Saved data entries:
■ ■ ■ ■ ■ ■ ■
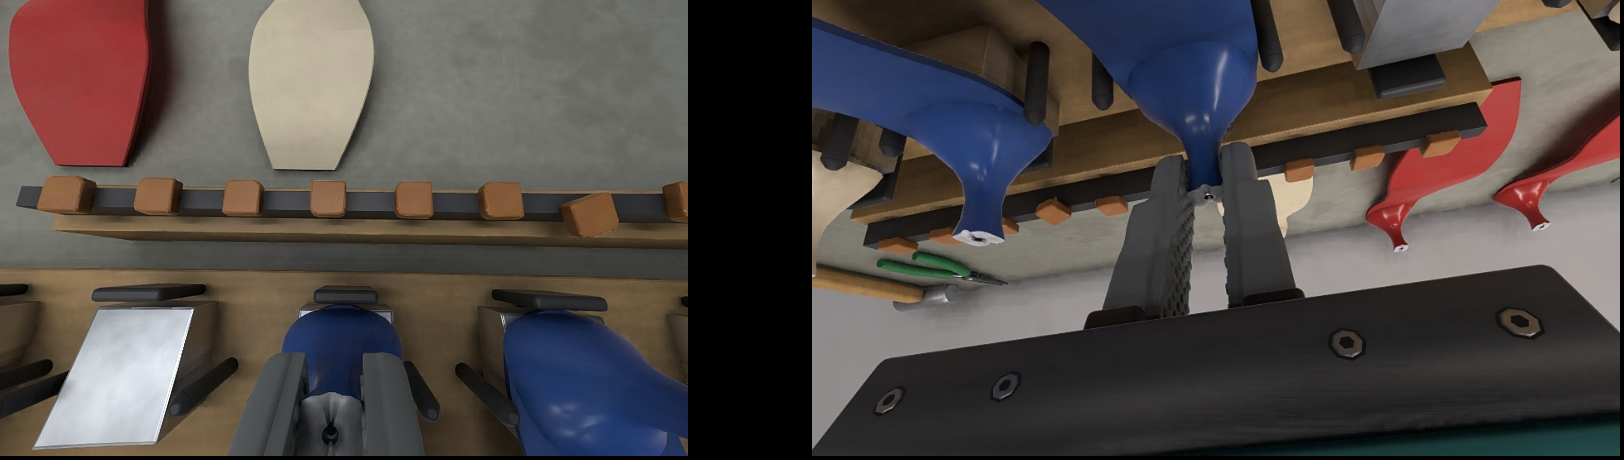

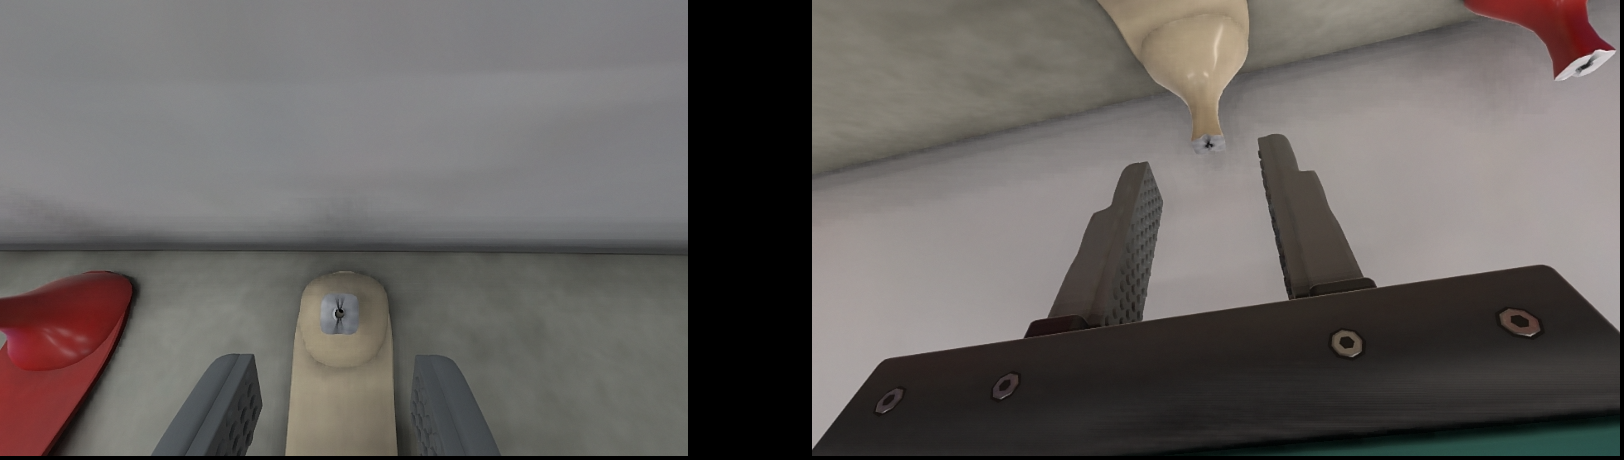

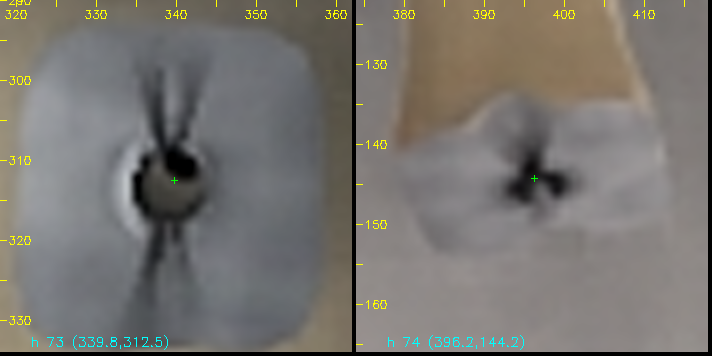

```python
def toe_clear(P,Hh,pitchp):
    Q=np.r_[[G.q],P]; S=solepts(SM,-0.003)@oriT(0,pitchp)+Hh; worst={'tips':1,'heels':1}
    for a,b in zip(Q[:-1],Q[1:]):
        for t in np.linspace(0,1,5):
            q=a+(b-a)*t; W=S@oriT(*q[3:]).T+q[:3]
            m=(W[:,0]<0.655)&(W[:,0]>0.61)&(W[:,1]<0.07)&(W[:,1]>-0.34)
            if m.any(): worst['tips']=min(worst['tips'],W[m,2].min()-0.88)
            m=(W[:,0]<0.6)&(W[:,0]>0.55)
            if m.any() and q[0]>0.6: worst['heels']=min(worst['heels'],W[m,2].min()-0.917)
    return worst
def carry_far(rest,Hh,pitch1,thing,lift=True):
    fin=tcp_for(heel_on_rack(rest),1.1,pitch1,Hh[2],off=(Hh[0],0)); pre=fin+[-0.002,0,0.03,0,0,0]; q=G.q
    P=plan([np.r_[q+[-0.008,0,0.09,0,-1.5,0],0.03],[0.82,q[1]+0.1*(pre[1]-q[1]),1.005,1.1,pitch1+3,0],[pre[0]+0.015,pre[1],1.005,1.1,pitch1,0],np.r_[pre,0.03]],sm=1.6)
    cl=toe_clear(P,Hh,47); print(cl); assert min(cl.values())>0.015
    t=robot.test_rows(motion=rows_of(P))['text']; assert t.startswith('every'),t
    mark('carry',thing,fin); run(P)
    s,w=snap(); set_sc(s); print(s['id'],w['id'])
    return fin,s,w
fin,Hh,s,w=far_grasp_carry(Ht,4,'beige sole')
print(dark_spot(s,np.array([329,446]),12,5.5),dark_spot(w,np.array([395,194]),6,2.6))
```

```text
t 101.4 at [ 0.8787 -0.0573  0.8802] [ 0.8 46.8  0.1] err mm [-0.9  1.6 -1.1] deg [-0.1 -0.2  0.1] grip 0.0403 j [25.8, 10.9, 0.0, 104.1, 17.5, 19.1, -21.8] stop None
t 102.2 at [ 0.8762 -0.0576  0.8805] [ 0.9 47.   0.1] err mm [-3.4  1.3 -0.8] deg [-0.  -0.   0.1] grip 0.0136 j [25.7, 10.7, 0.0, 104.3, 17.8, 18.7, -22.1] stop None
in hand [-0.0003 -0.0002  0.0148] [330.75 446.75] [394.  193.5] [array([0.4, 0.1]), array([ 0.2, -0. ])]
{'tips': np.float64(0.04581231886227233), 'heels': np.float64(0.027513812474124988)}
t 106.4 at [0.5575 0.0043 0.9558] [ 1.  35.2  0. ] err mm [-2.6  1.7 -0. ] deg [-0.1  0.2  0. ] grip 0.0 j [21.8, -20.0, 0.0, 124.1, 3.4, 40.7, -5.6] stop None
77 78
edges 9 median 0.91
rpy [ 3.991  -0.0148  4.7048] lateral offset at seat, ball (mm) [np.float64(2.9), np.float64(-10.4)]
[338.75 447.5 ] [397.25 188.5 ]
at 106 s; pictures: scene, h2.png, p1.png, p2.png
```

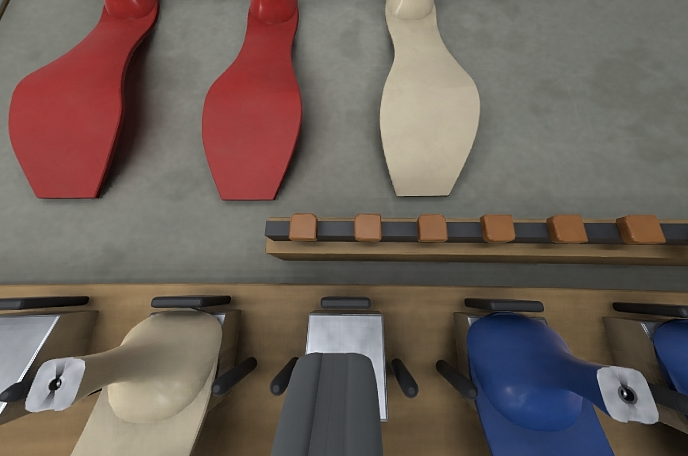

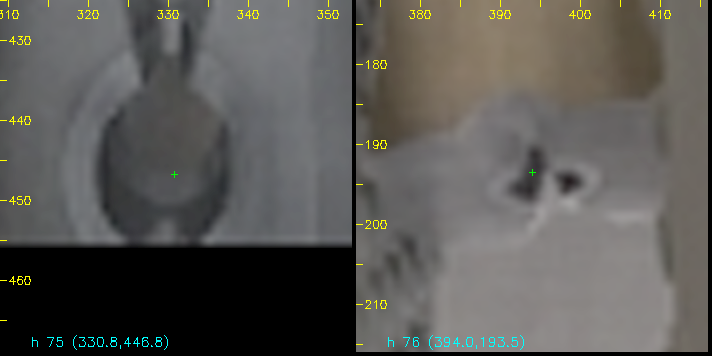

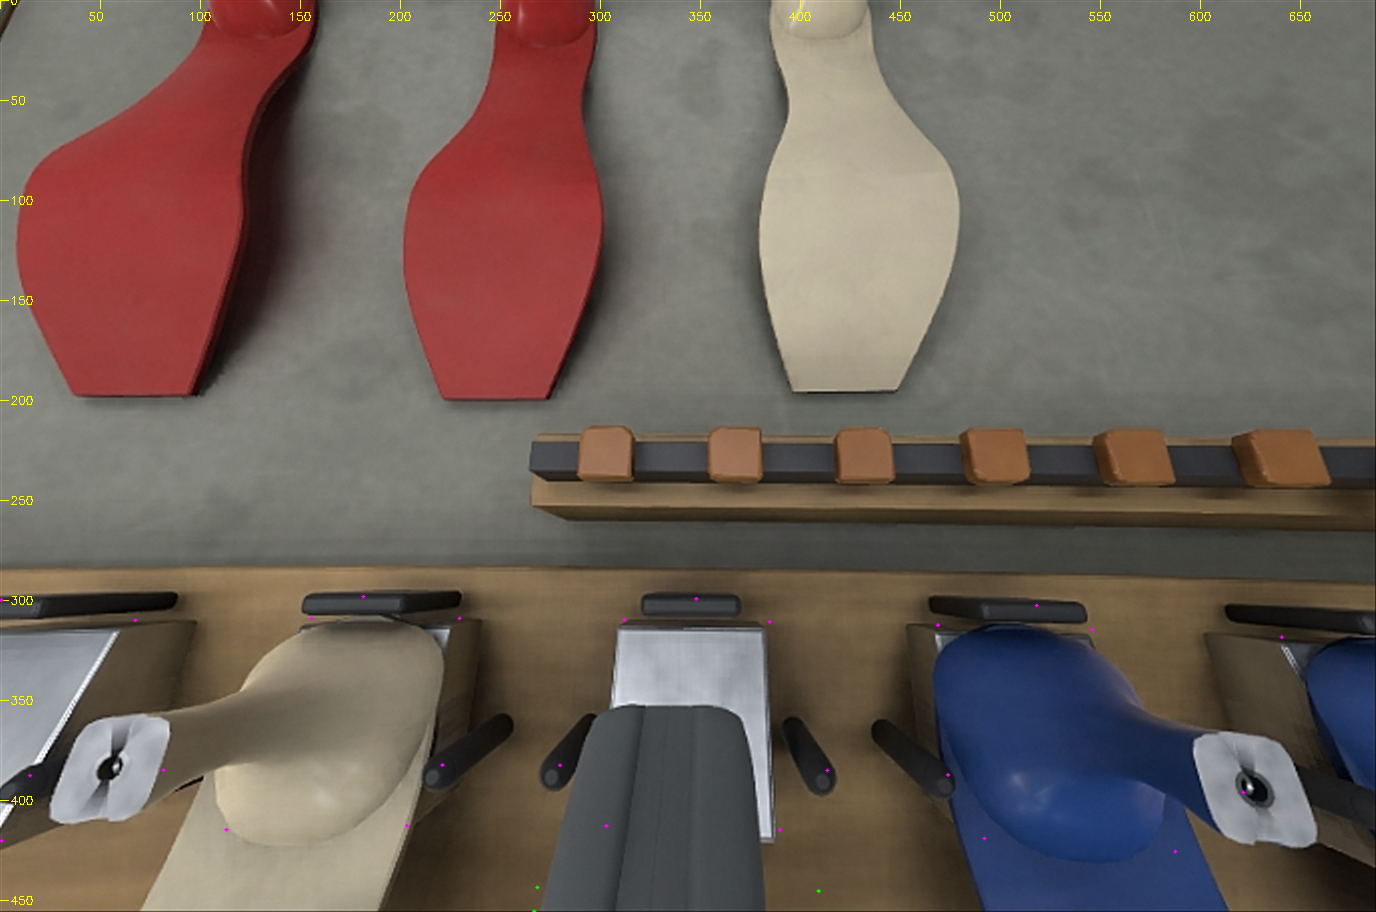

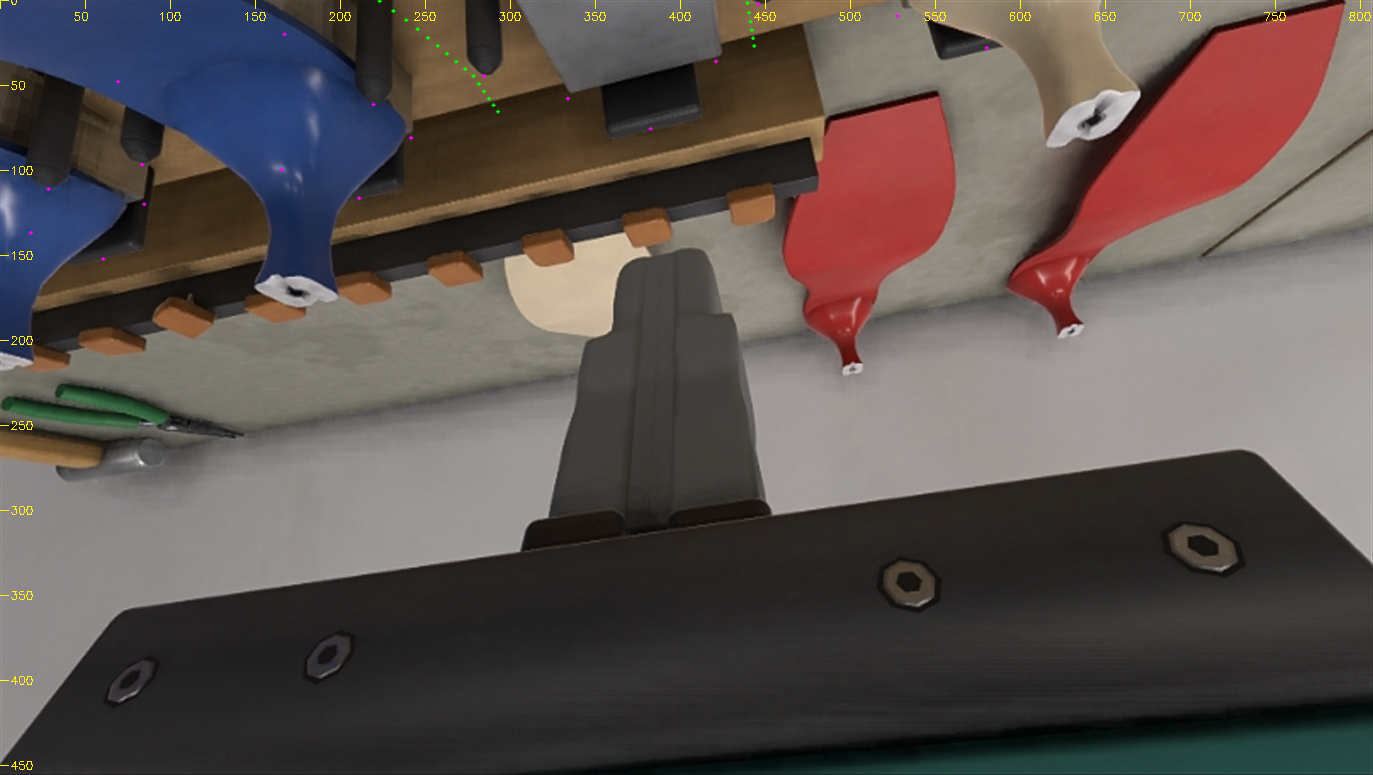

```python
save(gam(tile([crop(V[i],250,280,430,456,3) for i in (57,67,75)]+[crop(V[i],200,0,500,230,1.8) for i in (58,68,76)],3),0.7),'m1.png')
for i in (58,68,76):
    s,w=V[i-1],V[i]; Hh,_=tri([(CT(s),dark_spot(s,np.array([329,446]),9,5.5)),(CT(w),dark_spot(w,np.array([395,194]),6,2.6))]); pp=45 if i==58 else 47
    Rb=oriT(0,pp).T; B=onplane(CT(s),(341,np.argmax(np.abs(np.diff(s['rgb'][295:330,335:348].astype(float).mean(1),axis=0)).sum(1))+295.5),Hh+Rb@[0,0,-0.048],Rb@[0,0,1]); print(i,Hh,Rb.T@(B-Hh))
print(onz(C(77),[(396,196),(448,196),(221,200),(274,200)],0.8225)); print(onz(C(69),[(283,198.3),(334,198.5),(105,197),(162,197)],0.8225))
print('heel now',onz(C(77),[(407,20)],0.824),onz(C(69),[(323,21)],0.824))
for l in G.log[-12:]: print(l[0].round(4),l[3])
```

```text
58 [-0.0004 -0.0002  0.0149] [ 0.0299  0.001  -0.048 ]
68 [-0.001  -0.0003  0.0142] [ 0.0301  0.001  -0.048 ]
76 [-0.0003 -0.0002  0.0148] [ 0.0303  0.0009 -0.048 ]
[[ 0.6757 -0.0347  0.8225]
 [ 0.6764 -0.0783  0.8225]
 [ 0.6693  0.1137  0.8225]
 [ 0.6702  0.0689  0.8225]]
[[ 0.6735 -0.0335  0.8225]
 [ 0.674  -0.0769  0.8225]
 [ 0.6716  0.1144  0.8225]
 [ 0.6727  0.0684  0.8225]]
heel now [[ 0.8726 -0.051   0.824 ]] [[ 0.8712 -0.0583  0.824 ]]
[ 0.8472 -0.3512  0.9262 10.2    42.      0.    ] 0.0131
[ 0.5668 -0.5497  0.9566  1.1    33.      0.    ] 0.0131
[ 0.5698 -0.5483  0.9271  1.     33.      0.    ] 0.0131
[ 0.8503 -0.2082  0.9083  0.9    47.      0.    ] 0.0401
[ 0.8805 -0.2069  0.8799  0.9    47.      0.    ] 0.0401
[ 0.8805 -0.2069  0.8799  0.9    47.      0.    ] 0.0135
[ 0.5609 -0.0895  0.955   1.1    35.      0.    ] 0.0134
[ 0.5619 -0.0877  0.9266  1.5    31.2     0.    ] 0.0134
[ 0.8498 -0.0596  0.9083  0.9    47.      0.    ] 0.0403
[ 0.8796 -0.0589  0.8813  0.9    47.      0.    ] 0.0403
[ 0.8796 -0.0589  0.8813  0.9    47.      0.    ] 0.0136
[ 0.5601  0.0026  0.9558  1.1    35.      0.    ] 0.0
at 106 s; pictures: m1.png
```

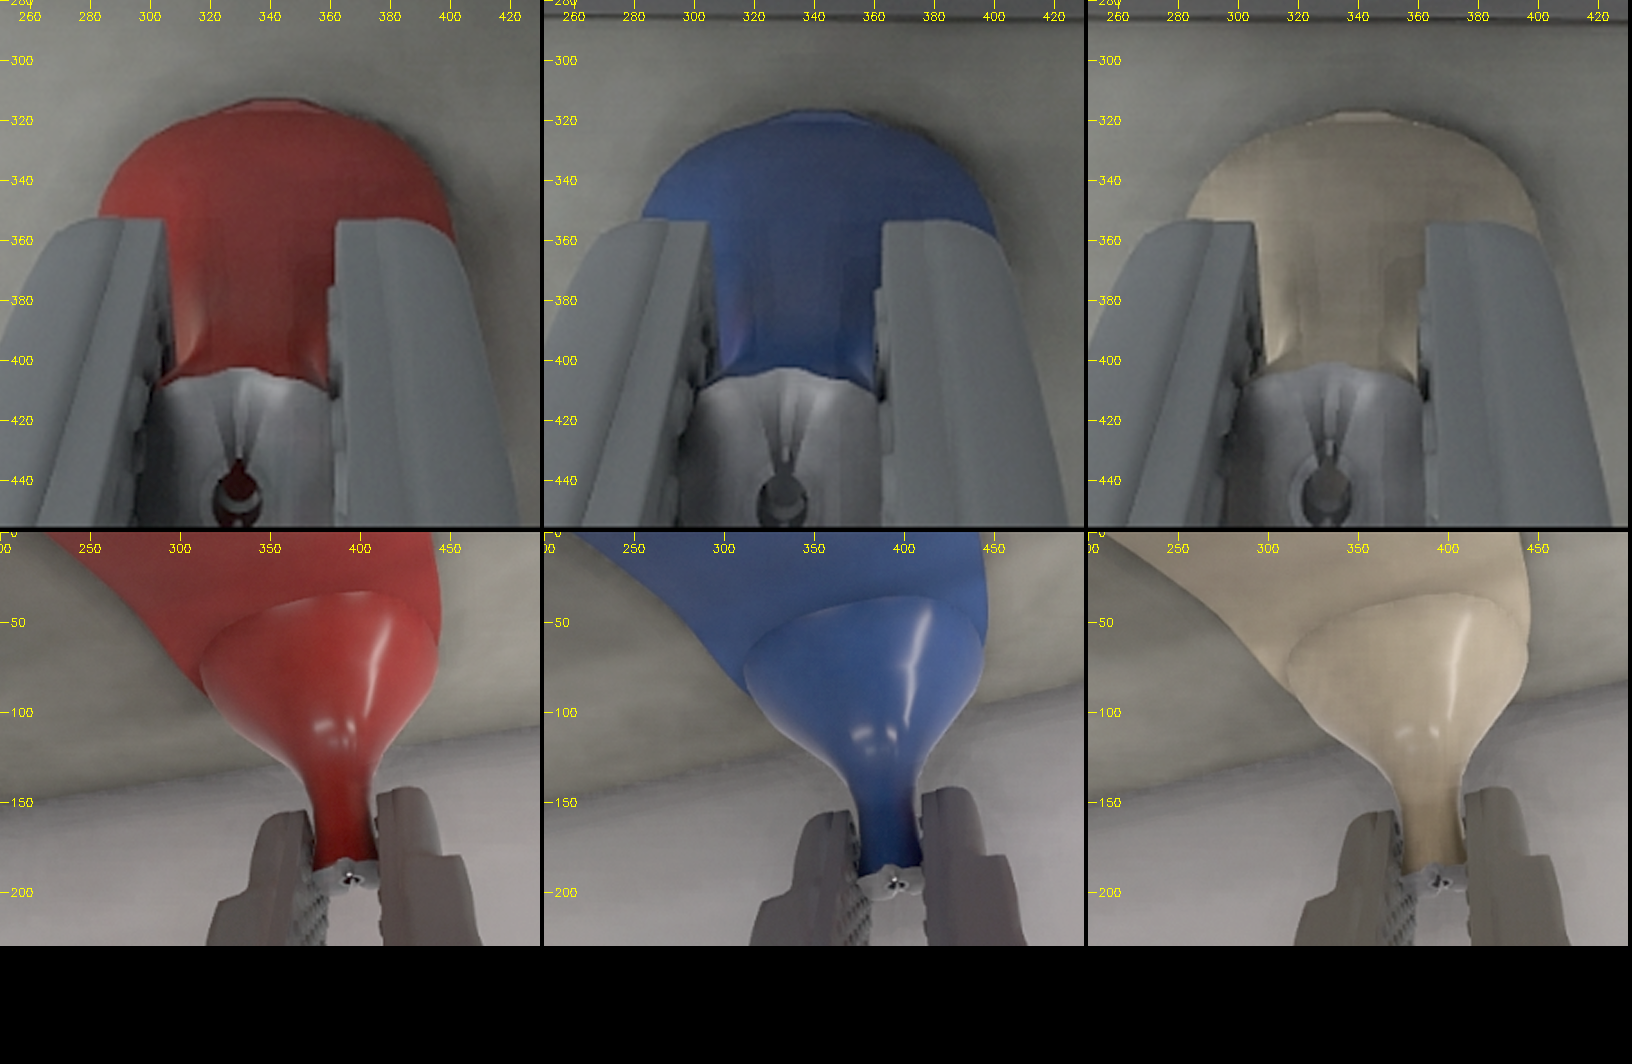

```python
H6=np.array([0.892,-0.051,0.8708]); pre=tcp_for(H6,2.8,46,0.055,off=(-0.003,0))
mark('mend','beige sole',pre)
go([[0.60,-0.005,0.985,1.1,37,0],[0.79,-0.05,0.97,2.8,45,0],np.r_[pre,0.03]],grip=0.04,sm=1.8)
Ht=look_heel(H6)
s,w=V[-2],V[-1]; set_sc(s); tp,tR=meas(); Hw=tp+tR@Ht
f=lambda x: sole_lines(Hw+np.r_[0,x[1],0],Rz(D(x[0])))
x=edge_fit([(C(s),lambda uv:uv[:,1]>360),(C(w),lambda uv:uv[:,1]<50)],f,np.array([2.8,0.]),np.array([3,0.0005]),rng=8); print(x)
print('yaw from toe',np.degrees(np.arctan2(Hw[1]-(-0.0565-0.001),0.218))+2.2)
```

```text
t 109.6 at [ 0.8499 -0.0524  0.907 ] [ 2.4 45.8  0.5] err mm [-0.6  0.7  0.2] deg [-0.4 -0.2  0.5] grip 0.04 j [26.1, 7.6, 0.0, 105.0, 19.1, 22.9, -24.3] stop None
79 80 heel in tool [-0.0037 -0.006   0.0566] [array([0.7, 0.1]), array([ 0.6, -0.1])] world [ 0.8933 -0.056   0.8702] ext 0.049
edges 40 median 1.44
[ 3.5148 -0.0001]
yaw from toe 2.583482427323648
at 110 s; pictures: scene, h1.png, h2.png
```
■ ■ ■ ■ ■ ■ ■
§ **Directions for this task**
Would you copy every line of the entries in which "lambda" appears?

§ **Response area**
f=lambda x: sole_lines(Hw+np.r_[0,x[1],0],Rz(D(x[0])))
x=edge_fit([(C(s),lambda uv:uv[:,1]>360),(C(w),lambda uv:uv[:,1]<50)],f,np.array([2.8,0.]),np.array([3,0.0005]),rng=8); print(x)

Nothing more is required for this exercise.